Metformin drugs under simulated gastric conditions can generate high nitrite-dependent levels of N-nitrosodimethylamine

1 mM nitrite is high, I don’t know if we have to use 96 ng/day here and if the model shouldn’t be finetuned to intake together with a meal (not just keeping cured meat-like nitrite exposure, but also antioxidants and amine scavengers).

It disturbs me a little bit that the point of departure is 96 ng NDMA/day as acceptable exposure without nuancing. The RAIL for exogenous contamination in medicines is not per se the basis for evaluation of endogenous formation. When we start to go endogenously I think this is moving away from unintegrated exposure scenarios and looking more holistically, with reduced possibility to distinct on the origin of NDMA and also looking at combinations of factors (e.g. nitrite from food) and faith, leading to more advanced exposure models for balancing risks.
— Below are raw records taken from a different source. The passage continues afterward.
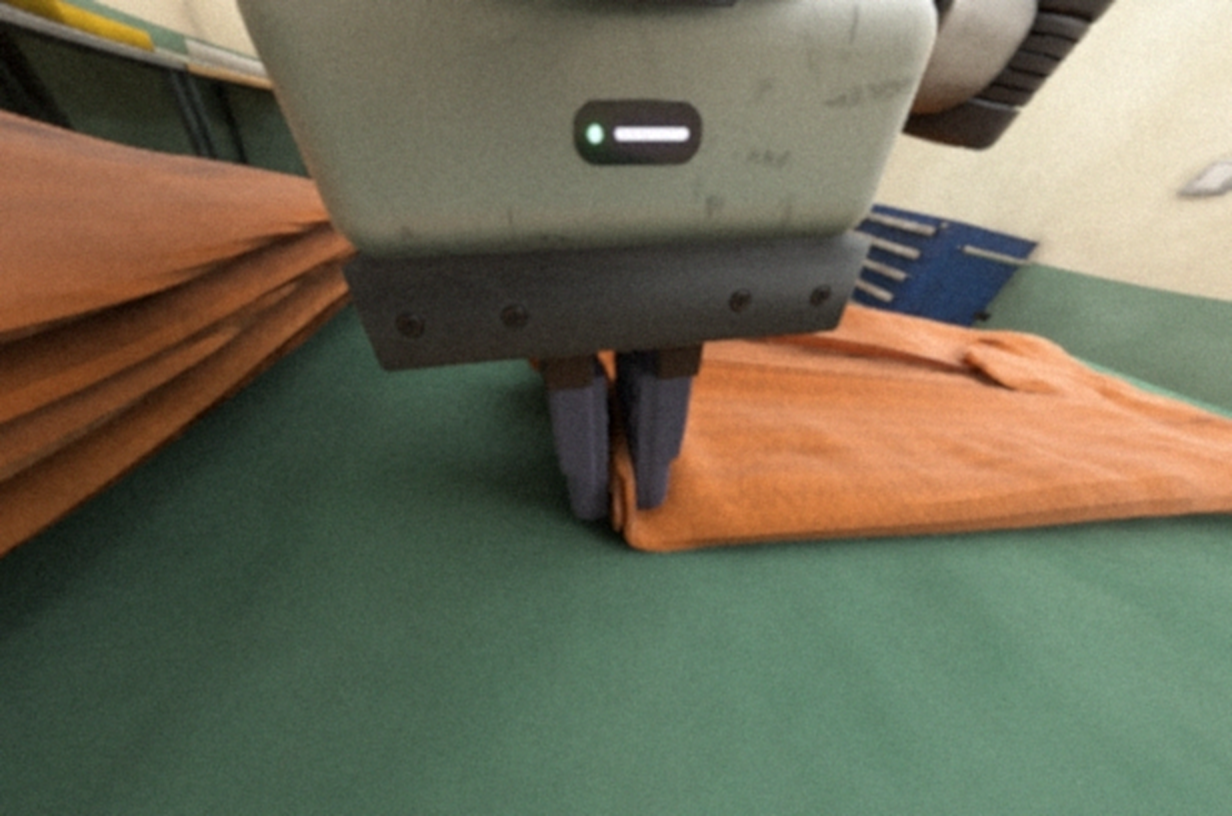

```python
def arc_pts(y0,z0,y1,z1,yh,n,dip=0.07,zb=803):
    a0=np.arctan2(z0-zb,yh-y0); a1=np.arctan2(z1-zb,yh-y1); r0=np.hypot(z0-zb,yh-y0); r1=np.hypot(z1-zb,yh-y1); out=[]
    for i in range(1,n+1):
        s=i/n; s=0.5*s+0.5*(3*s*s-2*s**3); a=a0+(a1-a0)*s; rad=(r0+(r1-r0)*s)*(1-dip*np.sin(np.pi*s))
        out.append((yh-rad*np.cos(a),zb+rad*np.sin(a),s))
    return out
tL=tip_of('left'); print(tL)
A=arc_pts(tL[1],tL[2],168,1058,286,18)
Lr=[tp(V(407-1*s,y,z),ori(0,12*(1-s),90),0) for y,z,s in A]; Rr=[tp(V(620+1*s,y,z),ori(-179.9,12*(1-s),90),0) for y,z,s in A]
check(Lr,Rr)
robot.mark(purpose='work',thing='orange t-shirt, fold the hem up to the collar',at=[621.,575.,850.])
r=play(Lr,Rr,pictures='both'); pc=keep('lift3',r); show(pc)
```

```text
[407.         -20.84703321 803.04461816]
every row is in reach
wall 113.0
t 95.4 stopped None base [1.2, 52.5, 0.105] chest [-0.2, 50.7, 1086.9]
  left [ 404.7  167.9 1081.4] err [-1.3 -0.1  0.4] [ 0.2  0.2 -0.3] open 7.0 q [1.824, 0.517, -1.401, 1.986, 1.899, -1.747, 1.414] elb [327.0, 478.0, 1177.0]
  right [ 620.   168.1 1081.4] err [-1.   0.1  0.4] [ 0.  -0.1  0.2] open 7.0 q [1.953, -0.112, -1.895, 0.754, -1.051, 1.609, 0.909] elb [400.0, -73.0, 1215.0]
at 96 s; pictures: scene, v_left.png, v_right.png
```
The nitrite in the stomach is obviously not going to come from the medicine and nitrite preservative use is maybe a little bit too widespread to add this as meal restriction on the leaflet, so assessment of the risks merges the food and medicine perspective. If you want to look at this from a regulatory toxicology perspective (which is done by citing only pharma-regulation linked AI for NDMA), food and pharma have to agree first on the acceptable exposure to NDMA? This is not the case today, see for example:

In pharma we are often used to looking at exposure unintegrated, also for multi- (endo, exo or end/exo) root cause impurities (typically ignoring biokinetics and other sources of risks), but typically pay the price for this limitation with conservative limits/extra precaution. As endogenous nitrosamine formation is not new in literature, also not linked to API, possibly the conservative RAIL for medicines (for NDMA, CPCA,…) can be interpreted in this precautionary sense. Increasing quantification of endogenous risk to in the future allow to couple back to exogenous limits and thus more holistic models is thus useful.
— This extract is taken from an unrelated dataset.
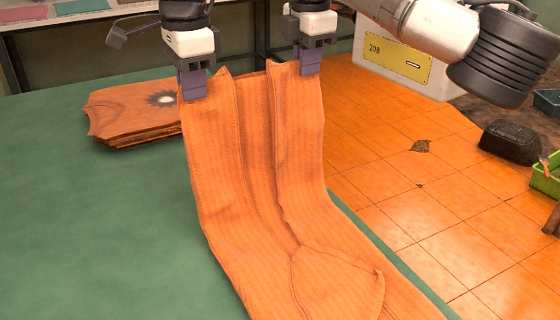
It would have been useful not only to compare with the exogenous NDMA limits for pharma, but also with NDMA endogenous formation baseline levels and NDMA exposure from foods which can be in totality much higher than 96 ng/day.

I found it strange that the fact that metformin has to be taken with meals is seen per definition as increased risk (or as subscribing the relevance of the study conditions used), as this would require establishing that the average meal is more contributing to nitrite risks than to antioxidant-linked or alternative amine-scavenger derisking (e.g. N-terminal proline) for the scenario? Especially because the tests are done in vitro with simulated gastric fluid without varying parameters like spiking with proline or ascorbic acid (see for example), but while using high nitrite concentrations (simulating only the worst case elements of a meal). Even the exposure to nitrites as preservatives in cured meat goes hand in hand with the dosing of N-terminal proline or other biogenic amines, whereas also this type of preservative use has become increasingly regulated (quite recently updated in Europe in fact). Nitrosamines risks for high nitrite high amine foods is a study field on its own.

For stomach nitrites, the “closest concentration to physiologic conditions used, 1 mM” seems quite high (or (cured meat) meal-like)?

0.100 L volume gastric fluid (fasting…) x 1/1000 M nitrites (non-fasting…) = 0.0001 mol x 46 g/mol = 4.6 mg <=> The ADI of nitrites is 0.07 mg/kg bw

/ 150 mg nitrites/kg food (max. nitrite preservative use in Europe) = 31 g of high nitrite food product

On stomach nitrite concentration see also review in link. 1 mM is really a high nitrite concentration. So considering max. 400 ng NDMA/tablet for the tested conditions (I guess 1-2 tablets/day) (and the discussions on applicable acceptable exposure for NDMA and real exposure) with a possibility to optimize further for the meal scenario, the data might as well contribute to derisking in the end. So fully support more work is indeed required.

What do we think was the rationale behind selecting pH 2.5? (Empty stomach is pH 1.5, pH 3.15 usually selected for maximum conversion; selected something in the middle between range of pH 1.5-3.5 for stomach pH)?

Would have been nice to understand the variability in endogenous formation link with formula composition (now only distributors and lot numbers are provided in SI, no checks on antioxidant presence, API concentration, solubility, possible interaction with the simulation fluid etc.). Sun Pharmaceuticals tablets are most resistant in this test.

Overall I found the EMA-funded study designs maybe more on point or transparent, papers are apparently in the submission phase. Looking forward to the results to combine insights, anticipating a new chapter in RAIL discussions if the endogenous field gets further increased attention?